The open forums have won approval, and the Croll management style has come as a breath of fresh air. “There are still restructuring issues to be resolved, but in management meetings there is openness,” says Markham May, in charge of performing arts and media. “Disagreement is not considered a heinous crime and is actually seen as helpful.”

But as glasnost sweeps through Wilmorton’s brightly-painted corridors, the damage caused by several years’ unrest is not forgotten. Brian Bonsall, the governor, union representative and middle manager who blew the whistle on the mismanagement, does not deny the new sense of enthusiasm, but warns of scars yet to heal.

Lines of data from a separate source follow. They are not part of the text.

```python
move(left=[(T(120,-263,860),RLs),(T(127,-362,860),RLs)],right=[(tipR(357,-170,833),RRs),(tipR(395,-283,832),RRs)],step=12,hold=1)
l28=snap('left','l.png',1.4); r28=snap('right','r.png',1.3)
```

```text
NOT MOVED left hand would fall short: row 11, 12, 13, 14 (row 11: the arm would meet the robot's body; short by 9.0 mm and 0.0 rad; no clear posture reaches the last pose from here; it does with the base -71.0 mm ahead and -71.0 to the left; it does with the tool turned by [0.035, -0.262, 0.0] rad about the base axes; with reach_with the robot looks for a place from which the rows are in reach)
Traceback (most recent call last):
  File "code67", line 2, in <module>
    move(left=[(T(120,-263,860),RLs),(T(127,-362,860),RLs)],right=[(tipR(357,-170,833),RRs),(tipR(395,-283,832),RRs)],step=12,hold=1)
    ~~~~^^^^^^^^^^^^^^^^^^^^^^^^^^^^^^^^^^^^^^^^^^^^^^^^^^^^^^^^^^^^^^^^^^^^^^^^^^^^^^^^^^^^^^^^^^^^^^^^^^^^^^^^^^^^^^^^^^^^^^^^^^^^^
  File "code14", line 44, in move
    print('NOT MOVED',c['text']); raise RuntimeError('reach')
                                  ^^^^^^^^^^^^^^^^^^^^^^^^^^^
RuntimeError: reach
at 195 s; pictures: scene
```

Staff, he says, are still feeling the stress of national concerns affecting the sector as a whole - the college has still to settle its contracts dispute and the threat of job cuts is in the air. There is even a case, Mr Bonsall argues, for a special one-off payment from the Department for Education and Employment to help Wilmorton get back on its feet. The college’s experiences, after all, demonstrated just how badly things could go wrong, prompting more careful control of public money elsewhere.

David Croll, candid over the college’s precarious financial position, dismisses calls for special treatment. His new openness extends to harsh realities. A worst-case financial forecast drawn up this term included 40 redundancies from the current 426 full and part-time staff.

Some of the greater extravagances of the former principal have still to be resolved. Oscars, the Pounds 138,000 former nightclub bought with no cost-benefit analysis for conversion to a drop-in learning centre, is up for sale. The Le Dijon training restaurant, where student chefs work in a kitchen worthy of the Roux brothers and diners sit beneath glass chandeliers, has been given a year’s grace by governors now keeping a close eye on its budget.

On the plus side, enrolments, which slipped at Wilmorton for three years, are on the up. A promotions caravan bought this summer stopped off in 48 spots around the district, distributing brochures and helping prompt a 20 per cent increase in part-time numbers.

The college must also come to terms with positive elements of the reign of Andrew Stromberg, the man whose “impetuous” nature went uncurbed by his governors, according to Shattock. The hand of the former principal can be seen in a well-equipped resource room for sensory-impaired students. The Dijon restaurant, for all its design excesses, must rival any catering training facility in the country.

Assistant principal Allan Shaw, clerk to the governing body for a year, points out the Dijon’s designer light switches and hand-picked Italian tiles. “The procedures were not there but the end result is really something quite exciting,” he says.

If Wilmorton staff will take time to shake off the strange legacy of their college’s history, today’s students seem unconcerned by, if not ignorant of, past events. First years taking a break in the spacious food hall were barely aware of any inquiry, and looked blank at the name of Shattock. “I chose Wilmorton for the excellent music and drama facilities - I don’t even know who the principal is,” said one performing arts newcomer.

For David Croll, presumably, that is as it should be. His concern now is to return the college to its rightful place in its wider community, no longer the subject of press coverage and pub gossip for all the wrong reasons.

On a display board in the college entrance, an aerial photograph depicts a chunk of the Derby landscape with one area contained within an encircling red line - the site of the city’s shortlisted bid to hold the Millennium Exhibition, the year-long “party of the century” attracting millions in investment and limitless prestige.

Until July, the Wilmorton campus lay outside the line, uninvolved in the plans, but Mr Croll swiftly included the site. The college which was once the black sheep of further education is determined to return to the fold.